Deficit balloons are the new crash blossoms



10 Comments

  1. Marian said,

    October 27, 2018 @ 7:45 pm

    Absolutely how I read it. Perhaps primed by your headline, but still.
    LOL black deficit balloons to celebrate McConnell's birthday party

  2. Simon Wright said,

    October 28, 2018 @ 4:01 am

    Is "safety net" being used as a verb in that headline? or an adjective?

  3. Rick Rubenstein said,

    October 28, 2018 @ 4:19 am

    I read this several times completely unable to come up with an erroneous parsing — and then realized the interpretation I had was in fact the erroneous one. The similarity to the contextually appropriate "trial balloons" sucked me in beautifully.

  4. KevinM said,

    October 28, 2018 @ 10:20 am

    How many deficit balloons? 99? Also, do you get safety net by subtracting risk from safety gross?

  5. Robert Coren said,

    October 28, 2018 @ 11:17 am

    @Simon Wright: It's being used as an adjective — "safety net programs" -> programs providing a safety net. If I were using it this way I'd put in a hyphen.

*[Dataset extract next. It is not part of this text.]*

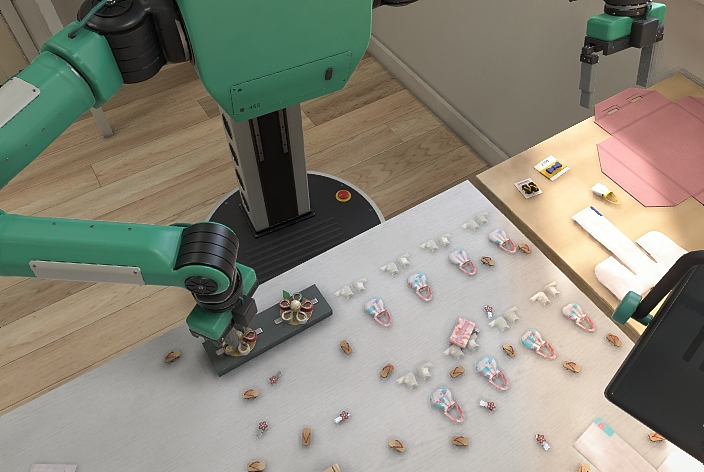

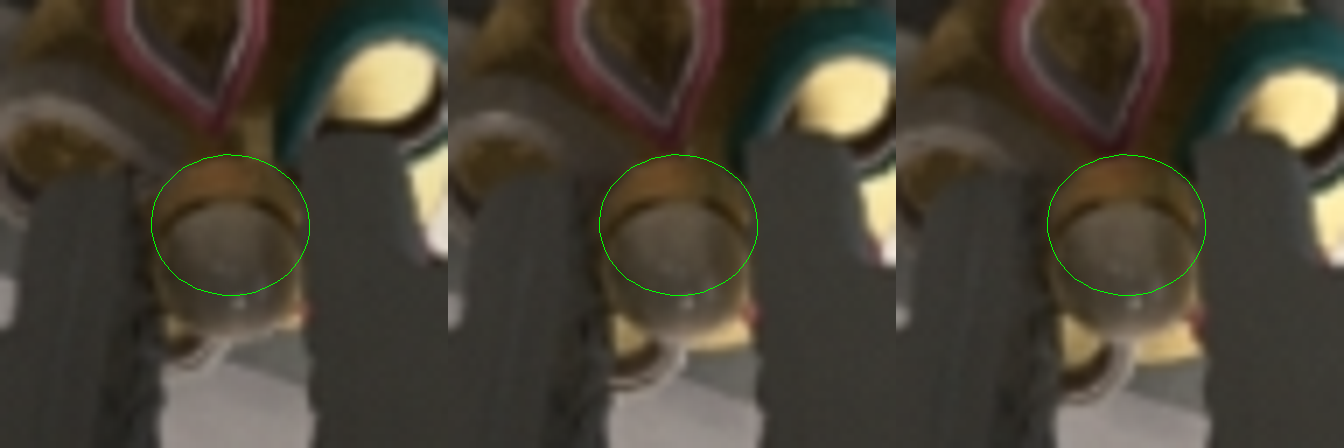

    ("Look to" in this context means "consider modifying [i.e., gutting]".)

  6. chris said,

    October 28, 2018 @ 8:28 pm

    For non-USAns not overly familiar with our politics, it may help to know that "safety net" is a common term for programs that have aid to the poor as a major goal (because they are intended to make it so an economic "fall" won't kill you), and McConnell and his party are always looking for a reason to cut them.

  7. Vulcan With a Mullet said,

    October 29, 2018 @ 8:47 am

    Deficit balloons might be a good way to harness the power of governmental hot air…

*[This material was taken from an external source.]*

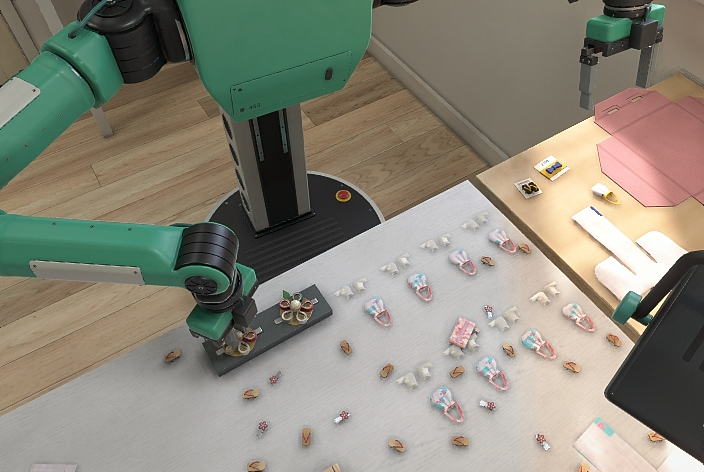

    Just floating the suggestion.

  8. BZ said,

    October 29, 2018 @ 12:19 pm

    I think "deficit balloons" is enough of a journalistic cliche in the USA that everyone would understand a headline like this. In fact, when I read the title of the post, that was my initial reading of "deficit balloons" and the "are" made me go back and re-evaluate.

  9. 번하드 said,

    October 30, 2018 @ 9:53 am

    The problem with news isn't limited to headlines.
    Today at the BBC: (https://www.bbc.com/news/world-europe-46027355)

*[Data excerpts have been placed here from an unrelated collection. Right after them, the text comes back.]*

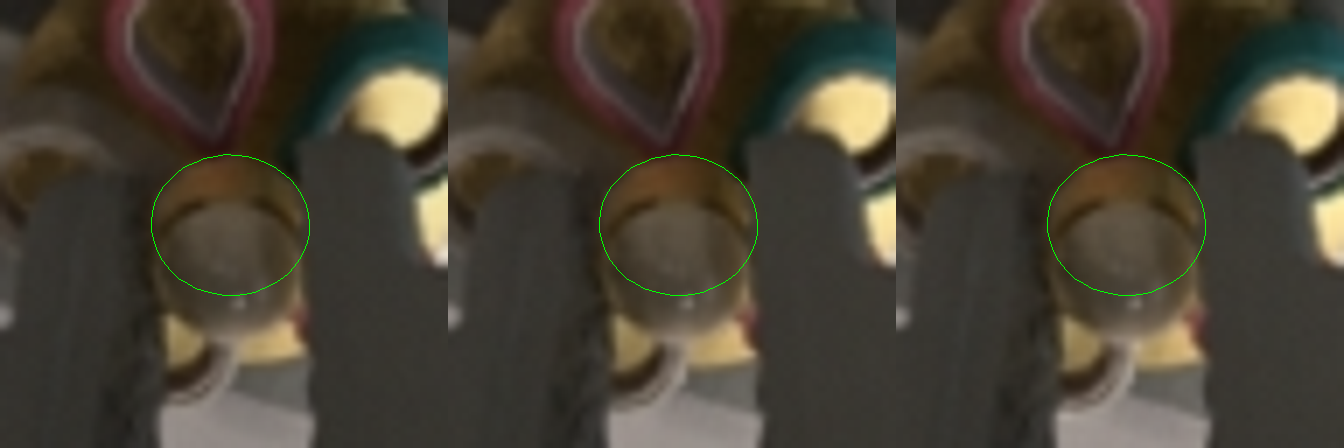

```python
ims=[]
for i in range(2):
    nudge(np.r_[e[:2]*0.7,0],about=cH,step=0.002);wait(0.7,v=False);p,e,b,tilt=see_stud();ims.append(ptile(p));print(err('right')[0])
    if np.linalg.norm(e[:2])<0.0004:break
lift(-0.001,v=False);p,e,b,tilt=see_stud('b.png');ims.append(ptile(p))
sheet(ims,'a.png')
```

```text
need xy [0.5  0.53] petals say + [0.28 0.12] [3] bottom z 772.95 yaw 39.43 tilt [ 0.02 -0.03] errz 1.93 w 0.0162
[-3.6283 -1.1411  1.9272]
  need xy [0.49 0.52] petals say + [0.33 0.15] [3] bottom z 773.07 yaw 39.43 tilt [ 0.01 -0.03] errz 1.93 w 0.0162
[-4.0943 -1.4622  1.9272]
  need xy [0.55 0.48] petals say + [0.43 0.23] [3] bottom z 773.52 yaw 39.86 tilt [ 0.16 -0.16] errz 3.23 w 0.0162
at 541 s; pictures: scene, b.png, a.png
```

    "A former nurse has admitted murdering 100 patients during the first day of his trial, making him one of Germany's worst post-war serial killers."

  10. dainichi said,

    October 31, 2018 @ 1:55 am

    Of course, this wouldn't have been a problem in languages (like, say, other Germanic languages) that don't have spaces in the middle of their words =). Also note that the ambiguity would not be there (or at least be easier to avoid) in speech, since "balloons" as a verb receives full stress, but only secondary stress as part of a compound noun.